I won’t kill anybody else. The judge would be absolutely wrong to let me go, wouldn’t he? Just not killing the rest of you doesn’t justify killing somebody.

If I don’t kill the rest of you, I’m merely obeying what the law told me to do in the first place. There’s still that offense. I haven’t gotten extra credit by being good.

That’s what was expected to begin with. And folks, we all have the dark stain of sin on our souls because we’ve disobeyed God. And just being good from here on out doesn’t get us any extra credit.

That’s just what God expects to begin with. It’s what God demands to begin with. And you and I are powerless to do anything about our sins.

We are powerless to reconcile ourselves to God. We’re hopeless. And Jesus Christ looked down and saw mankind hopelessly lost, realized that left to ourselves, it didn’t matter the good we could do, It didn’t matter the money we gave, how often we went to church, that we would still be condemned to hell for all of eternity, and rightfully so, because we’d sinned against God.

And he looked on us and he saw us hopelessly lost and had compassion on us. At the cross, he satisfied God’s holiness and justice. That’s the next line in the bulletin.

He satisfied God’s holiness and justice. See, I read an article this week that was talking about the difference between every other religion and Christianity. And first of all, every other religion says you have to do something Christianity says you’re hopelessly lost. Folks, you want an ego boost?

Don’t become a Christian because we have to. My pastor used to say all the time growing up, the church and the hell’s angels are the only groups you have to admit to being bad before you can get in. We have to admit our sin to come to Christ. So every other religion says do, and Christianity says you can’t.

Well, all these other religions, if they believe their God forgives sins, for example, the Islamic religion, they believe that Allah forgives sins, but that means he overlooks it. And so he shows mercy. If he shows mercy at all, he shows mercy at the expense of his holiness and justice, because he has to just let bygones be bygones and pretend that sin didn’t happen.

Folks, we can’t ask our God to stop being God for a minute and just let our sin go. Christianity is the only religion in the world where God meets out mercy along with his holiness and justice. By submitting his own son, by God himself going to pay the ultimate price.

His judgment on sin was accomplished. The penalty was paid. God’s holiness was intact because he didn’t compromise with sin, and yet now he’s able to show mercy.

So Jesus Christ came to pay the penalty for us, but also to keep God’s holiness and justice intact. And finally this morning, he made God’s mercy available to mankind. As I said a moment ago, God couldn’t just give mercy with no penalty being paid.

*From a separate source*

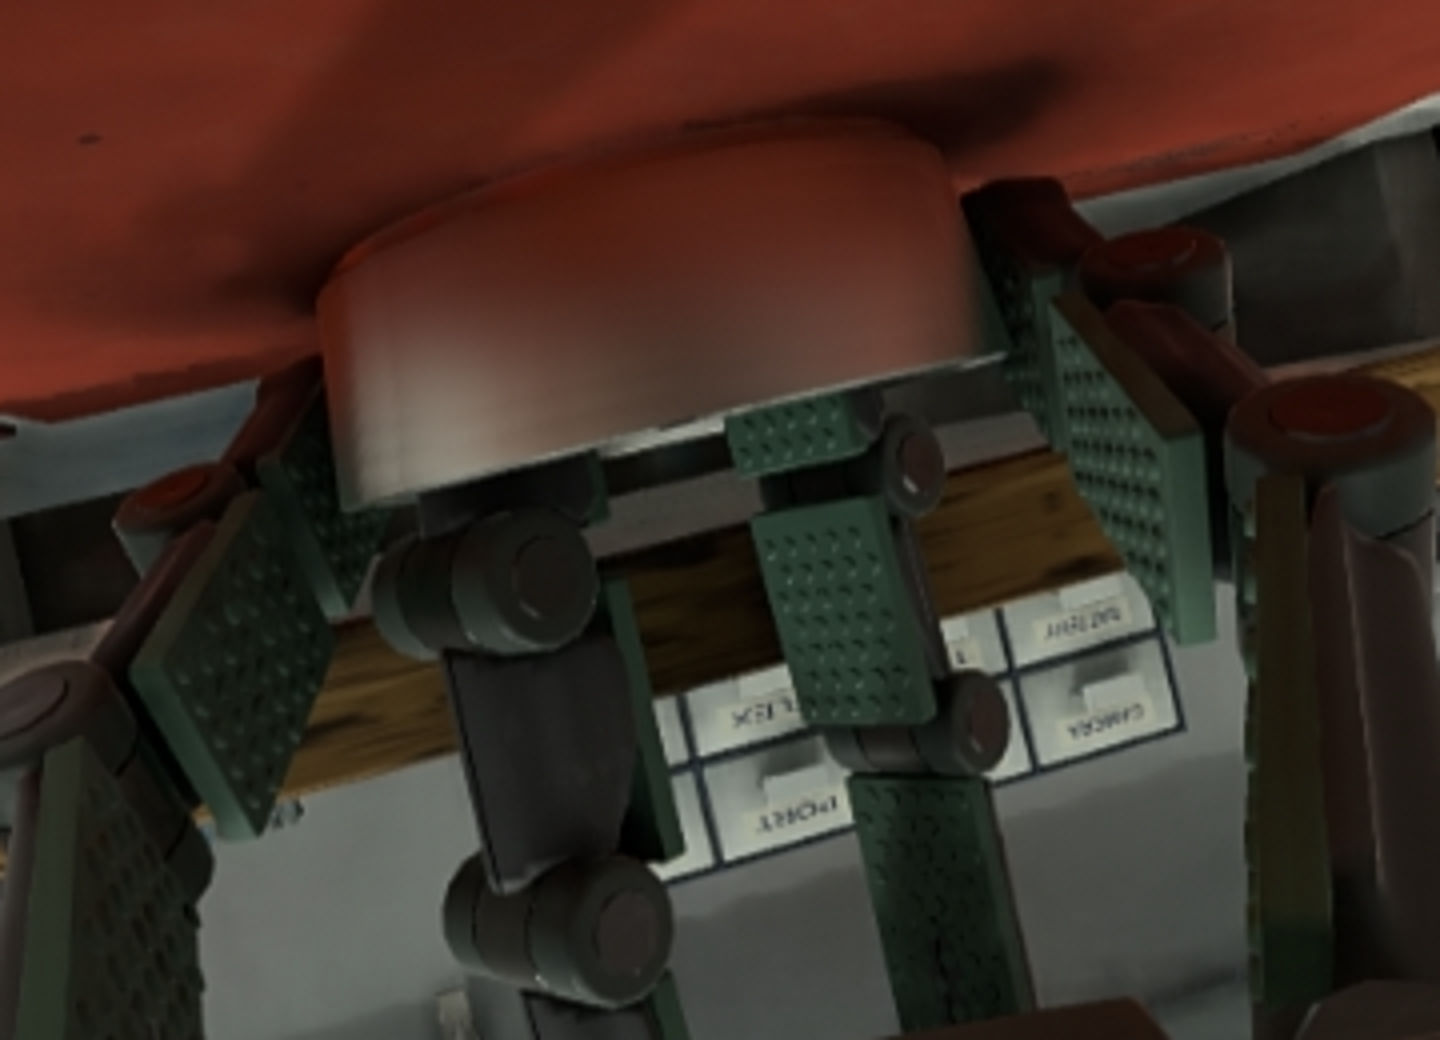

Wait a minute, I thought God could do everything. Folks, God can do anything consistent with His nature. And to say that God would just give mercy without the penalty being paid would be to ask God to stop being God, to ask Him to stop being holy, to ask Him to stop being just. And Ephesians tells us, Folks, the message that we have to preach, the story we have to tell, is about Jesus Christ dying for our sins according to the Scriptures, being buried and rising again on the third day according to the scriptures.

It really is that simple. If I’ve made you feel today like it was hard by saying, oh, there are all these things I have to explain, all these theological things. Folks, you may not have to explain all these things.

Some of the stuff about who Jesus is, people may already know. Folks, the gospel message is very simple, that Jesus Christ died for us, that there was a penalty paid, a transaction was made, but they also need to understand who did it and why he did it.